Ничего такого, за что можно было бы зацепиться, услышать Гурову так и не удалось. Похожий разговор состоялся и с прочими присутствующими. Родственники недоумевали, уверяли, что такого человека, как Ритушин, могли убить либо по недоразумению, либо по глупости. Единственно конкретное, что удалось узнать, – координаты близкого друга убитого. По словам Татьяны Ритушиной, это был доцент истфака МГУ, с которым Ритушин дружил еще с юности.
Поскольку до полудня было еще далеко, Гуров решил съездить в университет. Набрав номер, взятый у родственников убитого, он услышал мощный бас, который скорее мог бы принадлежать волжскому бурлаку, нежели представителю кабинетной науки. Обладатель баса уведомил Гурова, что не более чем через полчаса он будет свободен и готов с ним встретиться.
Доцент истфака МГУ Юрий Лебедев и внешне представлял собой зрелище довольно впечатляющее. Ростом он был с Гурова и вдобавок к этому имел могучую шею и толстые ручищи.
– Едва ли ошибусь, если предположу, что в недалеком прошлом вы брали призовые места по греко-римской или вольной борьбе, – заметил Гуров, обменявшись с Лебедевым рукопожатием.
Крепость гуровского рукопожатия, судя по всему, на доцента произвела самое благоприятное впечатление, поскольку он добродушно, но с заметной грустинкой улыбнулся и, охотно кивнув, прогудел:
– Совершенно верно. По названным вами видам борьбы имею мастера спорта. Но, я так понимаю, вы изъявили желание увидеться со мной по поводу того, что случилось с Германом? – На лицо Лебедева набежала тень.
– Да, я именно по этому поводу. – Усаживаясь в указанное ему кресло, Гуров мельком осмотрел крохотный кабинетик доцента, который тот, судя по всему, делил с кем-то еще.
Вдоль задней глухой стены в ряд стояло несколько шкафов со стеклянными дверцами, набитых книгами и папками с какими-то бумагами. В ближнем к входной двери стояли кубки и статуэтки. Очевидно, это и были спортивные трофеи Лебедева. Стены пестрели множеством дипломов и грамот.
– О случившемся с Германом рано утром мне сообщила Татьяна, его жена. – Лебедев наморщил лоб и потер виски. – Я с полчаса ходил как шальной, не зная, что думать, что делать, как вообще в это поверить. Это был настоящий шок. Убийство такого человека – абсолютная, невероятная бессмыслица. Я не могу представить, кому выгодна его смерть.

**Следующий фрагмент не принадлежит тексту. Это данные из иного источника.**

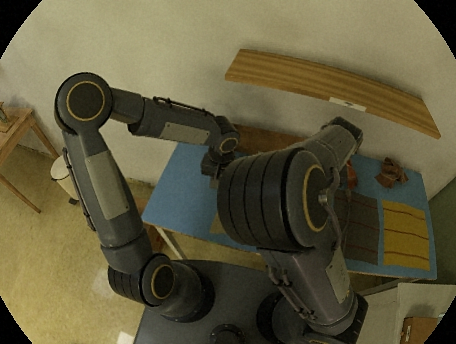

– Смерть всегда бессмысленна, – философски заметил Гуров и, как это случалось с ним уже не раз, чисто автоматически пошарил в кармане, но тут же вспомнил, что сигареты там искать бессмысленно.
– Хотите закурить? – Лебедев предупредительно подвинул к нему лежащую на столе пачку сигарет и зажигалку. – Вот, берите, не стесняйтесь. Сам я уже давно не курю. Но курильщиков понимаю. Это моего соседа по кабинету. Он не жадный. Кстати, чемпион Москвы по шахматам.

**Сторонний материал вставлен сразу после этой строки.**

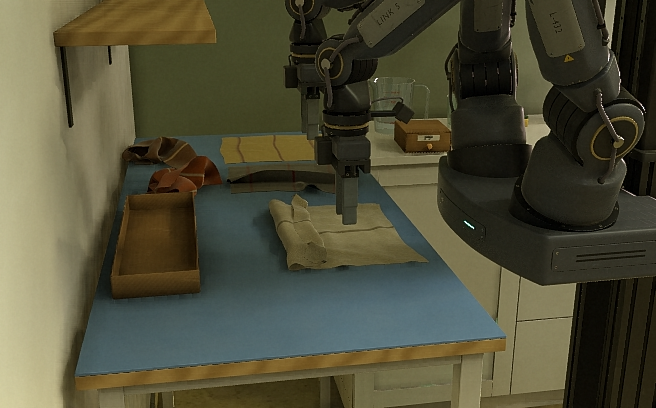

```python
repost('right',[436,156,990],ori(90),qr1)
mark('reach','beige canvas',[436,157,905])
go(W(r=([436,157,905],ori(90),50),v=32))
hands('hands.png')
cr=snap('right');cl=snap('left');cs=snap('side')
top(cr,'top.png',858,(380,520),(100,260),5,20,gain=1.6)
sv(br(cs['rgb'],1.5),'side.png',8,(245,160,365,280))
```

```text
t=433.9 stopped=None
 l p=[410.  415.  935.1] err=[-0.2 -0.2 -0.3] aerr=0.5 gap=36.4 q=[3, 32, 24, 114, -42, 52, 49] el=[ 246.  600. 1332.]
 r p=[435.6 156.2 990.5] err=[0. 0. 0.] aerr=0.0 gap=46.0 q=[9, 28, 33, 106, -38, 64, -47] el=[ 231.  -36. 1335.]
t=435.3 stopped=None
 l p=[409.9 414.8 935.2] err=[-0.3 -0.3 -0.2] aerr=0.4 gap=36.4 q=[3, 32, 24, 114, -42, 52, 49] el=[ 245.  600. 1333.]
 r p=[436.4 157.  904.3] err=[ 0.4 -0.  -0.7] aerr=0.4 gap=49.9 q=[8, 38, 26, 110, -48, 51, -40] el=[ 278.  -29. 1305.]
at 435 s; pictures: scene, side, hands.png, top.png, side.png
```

– В шахматы играю, и вроде неплохо. – Гуров чуточку слукавил – играл он очень сильно, и в управлении едва ли кто рискнул бы с ним сразиться. – Но раз уж вы не курите, то поддержу и я эту замечательную традицию. Расскажите-ка мне все, что знаете о вашем друге. Меня интересуют его симпатии и антипатии, его предпринимательская и политическая деятельность, его привычки и вкусы. Чем больше деталей, тем лучше. Убийство, это видно по почерку, совершил профессионал. На месте преступления не обнаружено даже стреляных гильз. Свидетели информацию дали крайне скудную. Так что любой штрих из его биографии может стать ключом к раскрытию преступления.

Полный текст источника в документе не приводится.